Enfin, j’ai fini par devenir une sorte de confident pour elle. Elle me faisait confiance, sans réaliser tout ce que je ressentais pour elle. Et elle me parlait souvent de lui.
C’est peut-être moi qui ai commencé à parler de lui en premier, je l’avoue. Mais ça n’a pas eu l’air de la gêner. Au début elle me racontait juste à quel point il était chou et s’occupait bien d’elle, me plantant chaque fois un couteau profondément dans le cœur. Ça m’empoisonnait littéralement d’aborder le sujet. Et malgré tout, je revenais toujours dessus, comme quelqu’un qui ne peut pas s’empêcher d’enlever la croûte de sa blessure mais qui la rouvre chaque fois par la même occasion. Je ne comprenais pas pourquoi je faisais ça. Jusqu’au jour où j’ai obtenu ce que j’attendais sans m’en rendre compte… une ouverture.
Ça n’était pas grand-chose, vraiment. Je ne me souviens même plus ce qui l’avait dérangée. Ça faisait un moment qu’ils étaient ensemble, donc forcément, il y avait parfois des désaccords entre eux. Mais quand elle est venue m’en parler, ça n’est pas ce que je lui ai dit. J’ai reformulé ses mots en forçant le trait sur les aspects négatifs. J’ai déformé d’autres histoires qu’elle m’avait racontées pour lui faire croire que c’était loin d’être la première fois qu’il se comportait mal avec elle. Je me justifiais en me disant que je faisais ça parce que personne n’avait le droit de faire du mal à mon Élodie.

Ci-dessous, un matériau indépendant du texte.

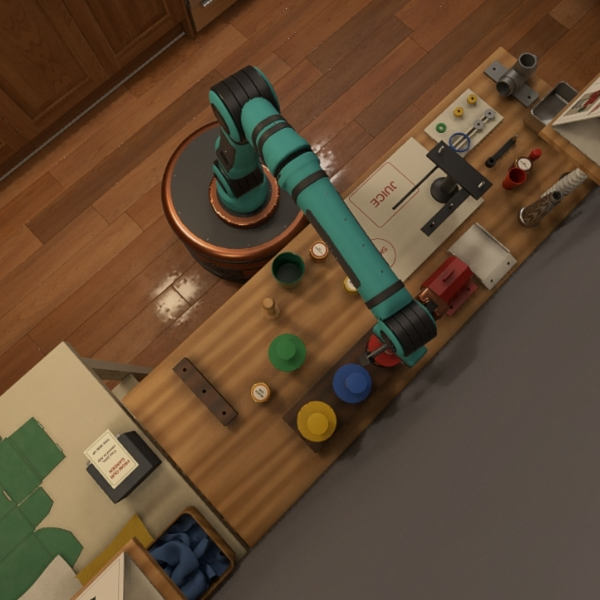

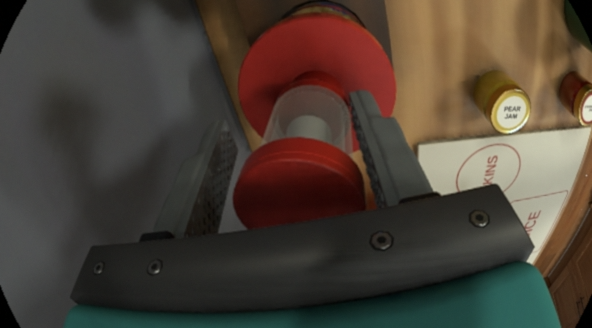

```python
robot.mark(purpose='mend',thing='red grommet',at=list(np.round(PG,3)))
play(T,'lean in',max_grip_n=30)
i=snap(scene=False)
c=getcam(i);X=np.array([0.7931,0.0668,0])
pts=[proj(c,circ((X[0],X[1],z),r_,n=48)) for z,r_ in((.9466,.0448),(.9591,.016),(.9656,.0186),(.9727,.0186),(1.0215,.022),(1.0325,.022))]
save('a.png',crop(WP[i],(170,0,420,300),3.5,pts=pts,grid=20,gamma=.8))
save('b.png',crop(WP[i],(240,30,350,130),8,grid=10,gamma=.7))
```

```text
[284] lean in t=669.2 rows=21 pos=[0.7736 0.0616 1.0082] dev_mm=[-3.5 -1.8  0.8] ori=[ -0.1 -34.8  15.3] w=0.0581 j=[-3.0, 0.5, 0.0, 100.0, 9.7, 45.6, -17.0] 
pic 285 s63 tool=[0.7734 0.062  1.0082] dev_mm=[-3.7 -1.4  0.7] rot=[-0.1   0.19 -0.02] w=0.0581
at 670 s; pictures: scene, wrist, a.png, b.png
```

Encore une fois, je me mentais à moi-même. Je la manipulais. Et elle n’avait jamais été MON Élodie.
Ce soir-là, elle est repartie bien plus en colère contre lui qu’elle ne l’était à la base. Et moi bien plus satisfait.
Après ça, j’ai continué. À chaque occasion que j’avais, je faisais en sorte d’envenimer la situation, tout en évitant d’avoir l’air trop suspect. Je tentais de semer le doute en elle par tous les moyens. Parce qu’elle me faisait confiance.

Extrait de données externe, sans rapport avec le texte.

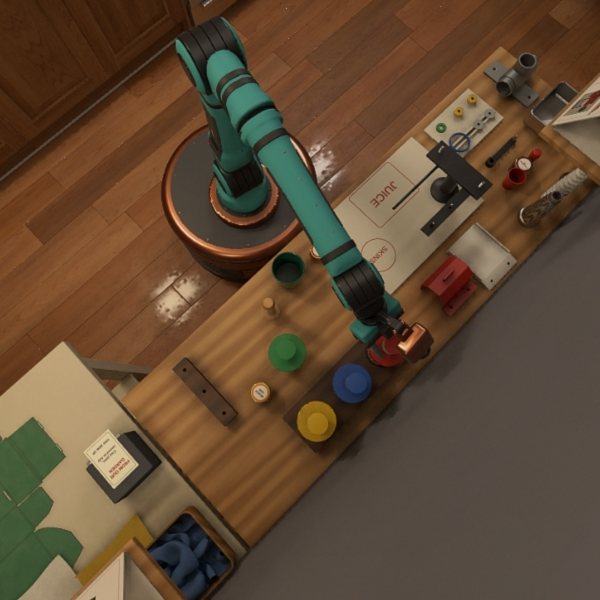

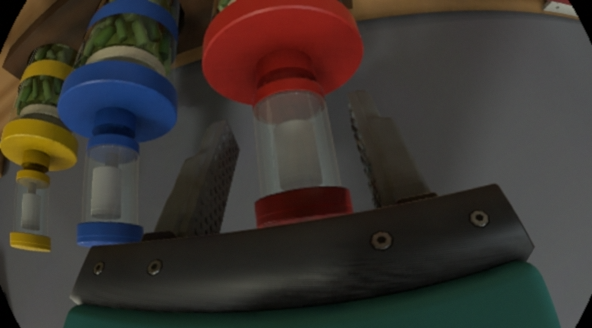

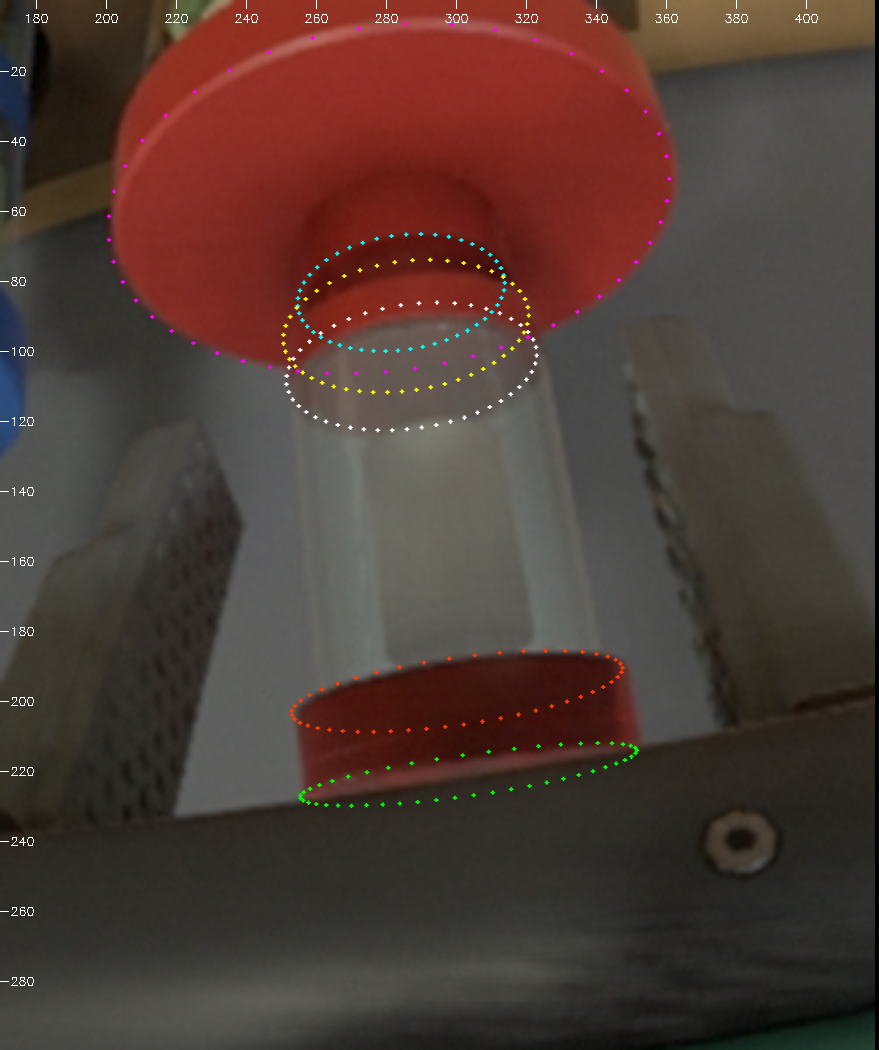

Est-ce qu’ils auraient rompu si vite si je n’avais pas été là ? Je ne peux pas en être entièrement sûr. Toujours est-il qu’ils ont fini par rompre aux vacances suivantes.

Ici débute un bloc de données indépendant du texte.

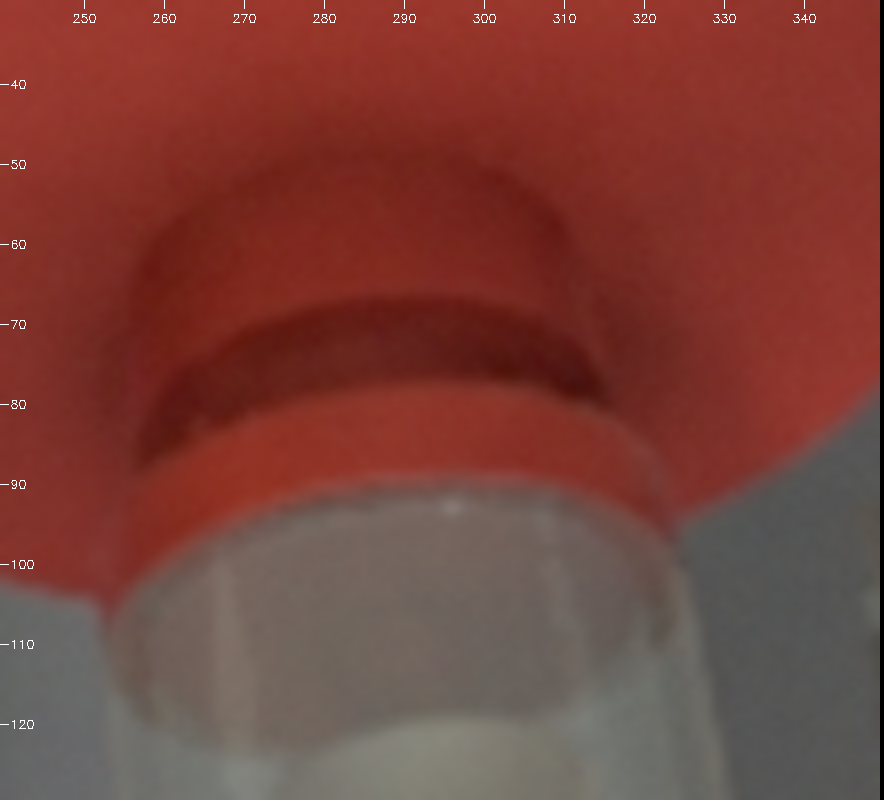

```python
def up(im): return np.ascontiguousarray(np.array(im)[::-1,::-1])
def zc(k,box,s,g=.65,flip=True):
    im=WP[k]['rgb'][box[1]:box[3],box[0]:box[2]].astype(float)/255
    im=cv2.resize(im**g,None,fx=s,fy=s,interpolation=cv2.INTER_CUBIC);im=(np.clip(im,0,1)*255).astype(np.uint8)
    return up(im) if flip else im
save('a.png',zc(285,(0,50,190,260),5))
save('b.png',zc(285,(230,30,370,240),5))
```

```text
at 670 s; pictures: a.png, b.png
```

Elle était dévastée. J’étais aux anges.
Je l’ai convaincue de venir chez moi ce jour-là, soi-disant pour la réconforter. Elle avait besoin de quelqu’un et elle n’a pas réfléchi plus loin.
Ça n’a pas été dur de faire en sorte de l’embrasser. Elle pleurait, mais à ce moment-là, ça ne m’importait pas.
Les jours suivants, je les ai passés sur un petit nuage. Il était trop tôt pour dire que l’on sortait ensemble, mais c’était tout comme. On passait tout notre temps tous les deux, dans les bras l’un de l’autre.
Si j’avais prêté attention à elle, j’aurais réalisé à quel point elle était misérable.
C’est au moment de retourner en cours que les choses sont devenues vraiment apparentes. Elle avait beau être près de moi dans la cour, elle n’était pas vraiment là. Malgré elle, son regard le cherchait toujours lui.
Je me suis rendu compte que je ne savais pas comment la rendre heureuse. Je pensais que continuer à me comporter avec elle en ami suffirait. Je n’avais pas réalisé à quel point être ami et être en couple étaient différents. Est-ce que j’étais trop doux avec elle ? Pas assez ? Est-ce que je ne lui donnais pas assez d’attention ? Est-ce que je l’étouffais ? Je n’avais aucun moyen de le savoir.
Elle méritait mieux que moi. Et ça ne lui a pris que trois semaines pour le réaliser.
Au moment de rompre, ses mots étaient aussi doux que son sourire. Ça a fait d’autant plus mal. Mais je l’ai accepté. Qu’est-ce que j’aurais pu dire ?
Je l’aime encore.
Mais je dois l’aimer de loin si je ne veux pas lui faire à nouveau du mal. Malgré tout, chaque fois que je la vois, mon cœur s’accélère. Élodie…
Quant à Etienne… Elle n’a pas osé retourner lui parler immédiatement après notre rupture et il s’est trouvé une autre copine entre temps. Elle a fini par reprendre contact avec lui malgré tout.
J’ai entendu dire qu’ils étaient devenus bons amis. Et qu’ils se parlaient presque tous les jours.